Effect of Temperature on Structure and Performance of In-House Cobalt-Tungsten Carbide Catalyst for Dry Reforming of Methane

The bimetallic carbide catalyst Co6W6C has been shown to be useful for the reforming of methane to synthesis gas (methane dry reforming). With use of material manufactured by Nanodyne, work in this laboratory has indicated that the catalyst is converted to a more stable form, containing Co, WC, and C, and this form is active and stable for the production of synthesis gas. Further, in-house preparation can yield Co6W6C with similar catalytic properties.
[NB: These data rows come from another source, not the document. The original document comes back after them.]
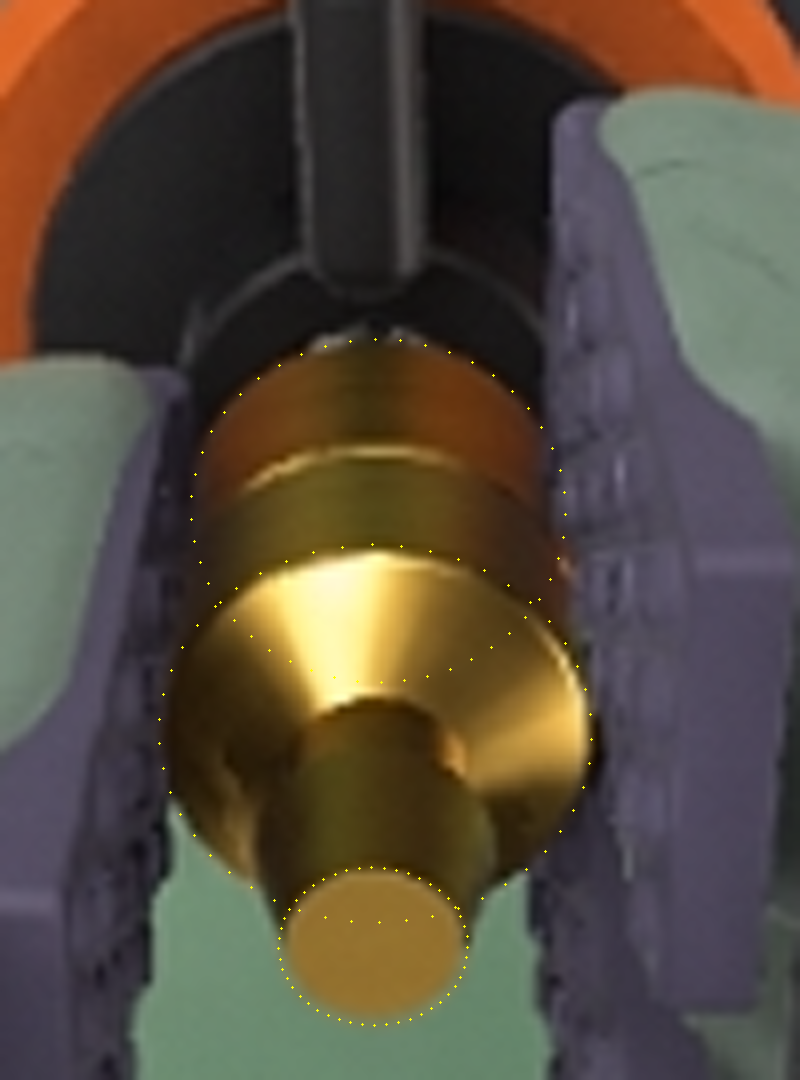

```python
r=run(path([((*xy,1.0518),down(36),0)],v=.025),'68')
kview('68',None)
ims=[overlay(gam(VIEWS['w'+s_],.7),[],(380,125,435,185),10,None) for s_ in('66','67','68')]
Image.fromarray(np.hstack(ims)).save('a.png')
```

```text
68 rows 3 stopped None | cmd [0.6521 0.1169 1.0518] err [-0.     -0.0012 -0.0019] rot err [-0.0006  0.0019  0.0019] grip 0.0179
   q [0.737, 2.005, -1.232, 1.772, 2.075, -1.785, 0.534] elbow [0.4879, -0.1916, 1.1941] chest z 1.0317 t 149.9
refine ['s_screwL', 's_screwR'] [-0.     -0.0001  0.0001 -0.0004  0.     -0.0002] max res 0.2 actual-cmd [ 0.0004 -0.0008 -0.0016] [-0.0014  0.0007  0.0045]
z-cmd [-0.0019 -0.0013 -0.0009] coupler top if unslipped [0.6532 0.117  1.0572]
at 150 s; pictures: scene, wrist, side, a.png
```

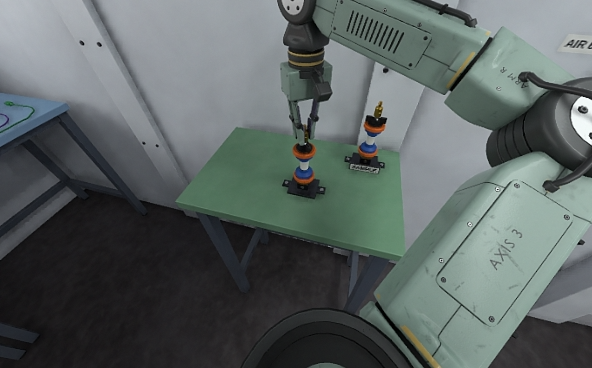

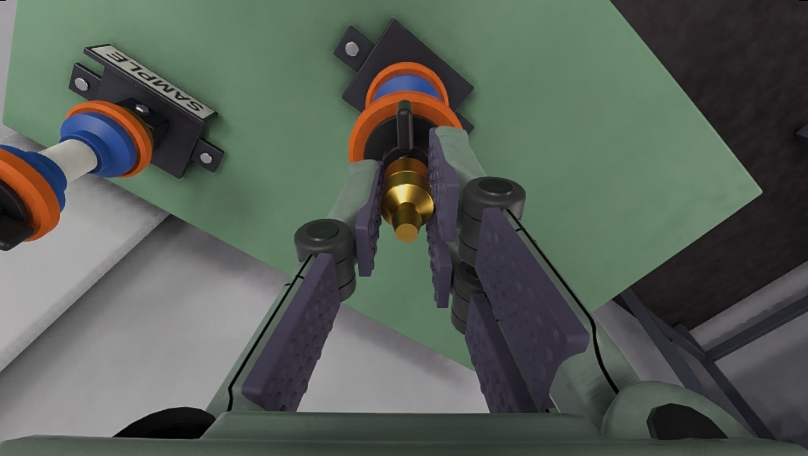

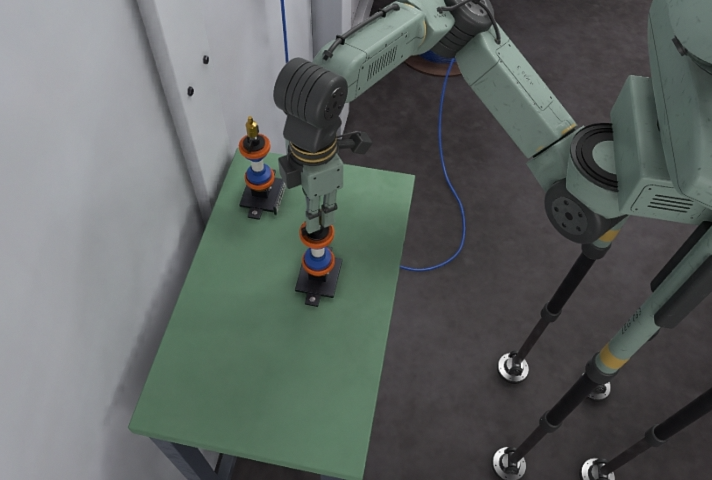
In this work, the in-house catalyst was used for dry reforming at temperatures ranging from 500 (degree)C to 850 (degree)C, and then back down to 500 (degree)C. The fresh and spent catalysts were characterized by BET, XRD, SEM, and EDS. The catalyst was found to be ineffective below 850 (degree)C. However, once the catalyst is exposed to reactants at that temperature, the activity is much greater at lower temperatures than the activity before exposure at 850 (degree)C. XRD, SEM, and EDS indicate that the low-temperature catalyst is different from that exposed to 850 (degree)C. However, after returning the catalyst to the lower temperatures, the structure is similar to that at 850 (degree)C. After reaction at 850 (degree)C, the amount of oxygen (oxides) is decreased and the presence of carbon is increased. Reactant methane at 850 (degree)C (or higher) reacts with oxides left during the preparation procedure and converts the surface to a more catalytically active state containing carbon.